Morality and mirth mix in unequal measure in the Pearl Theatre Company’s contemporary adaptation of Moliere’s Don Juan. Jess Burkle’s ultra-jokey, up-to-the-second adaptation, funny as it can sometimes be, and Hal Brooks’ broad if occasionally inventive direction often overwhelm the more serious aspects of the classic 17th-century dramedy. Ultimately, Moliere’s point gets made, but the whole affair sometimes has the feel of a drawn-out Saturday Night Live sketch that intermittently lands its punches.

The title character, familiar to not only theatergoers but operagoers (via Mozart’s Don Giovanni) and lovers of poetry, is an archetype by now: a hedonist and serial seducer of women with no regard for God, sin or traditional notions of right and wrong. Played here by the excellent Justin Adams with a slightly knowing smile, silvery tongue and suitable virility – and brilliantly costumed by Anya Kelpikov in a fringed and winged leather jacket, skin-tight lame pants with a bulging codpiece and locks of golden curls – he is deliciously irresistible.  

Indeed, we have no trouble believing that the pious Donna Elvire (the excellent Jolly Abraham) would flee the convent in order to “wed” this firebrand, that the dumber-than-dirt Charlotte (Isabella Curti) would instantly eschew her engagement to the loving if equally moronic Pierrot (Pete McElligot, overdoing the pidgin Italian accent but nonetheless adorable) in less than a minute, or that even the happily married tax collector Mr.
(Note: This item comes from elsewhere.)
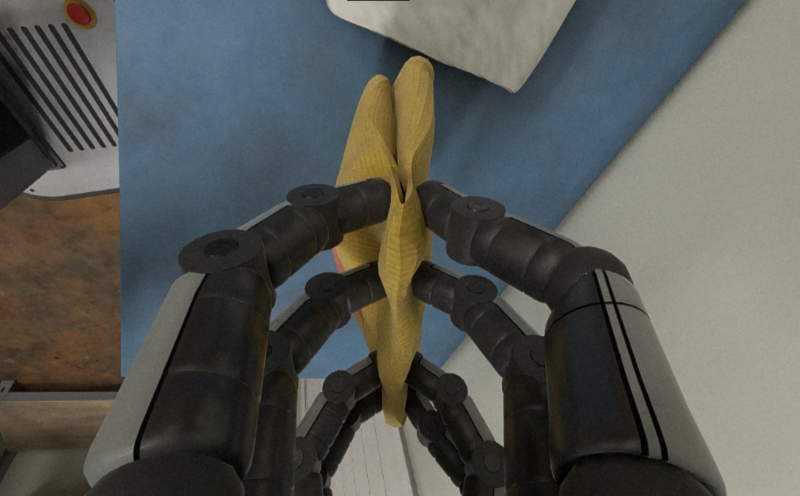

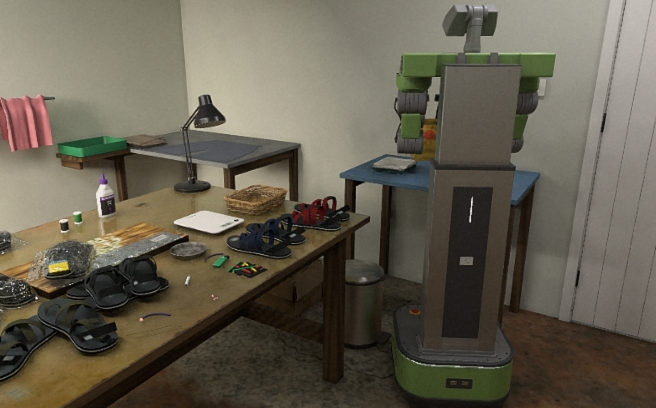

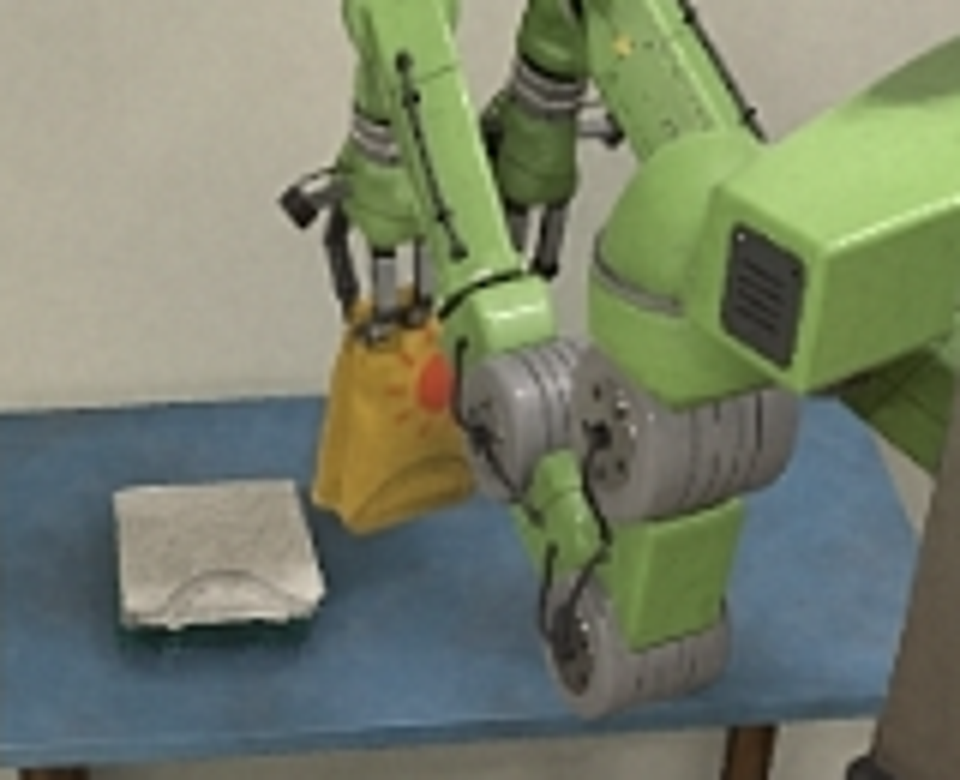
Sabbath (Chris Mixon, superb in a variety of roles) would become easily befuddled by Don Juan’s calculated charms.

Less believable here is why Don Juan’s conscience-stricken servant Sganarelle (Brad Heberlee) remains so faithful to his amoral master. He is neither partner-in-crime, who seems to get real joy out of tricking so many unsuspecting men and women, nor do we get a true sense of indentured servitude. Heberlee’s rather too-frantic performance doesn’t help matters either, making him more annoyance than accomplice, although the actor does gain deserved applause for handily handling some of Burkle’s tongue-twisting dialogue and one impressive (if admittedly unnecessary) stream-of-consciousness speech that seems like Beckett on acid.

With so much comic commentary on hand, it can be too easy to forget that the play is also trying to make a point about Don Juan’s total disregard for human feelings, as well as the possible consequences of his actions – namely, a fiery afterlife. True, Sganarelle brings this subject up now and again, as does Donna Elvire, as well as Don Juan’s sanctimonious father, and the talking statue who ultimately leads Don Juan to his inescapable fate. Still, the wages of sin are clearly second fiddle to the spoils of the war between the sexes in this telling.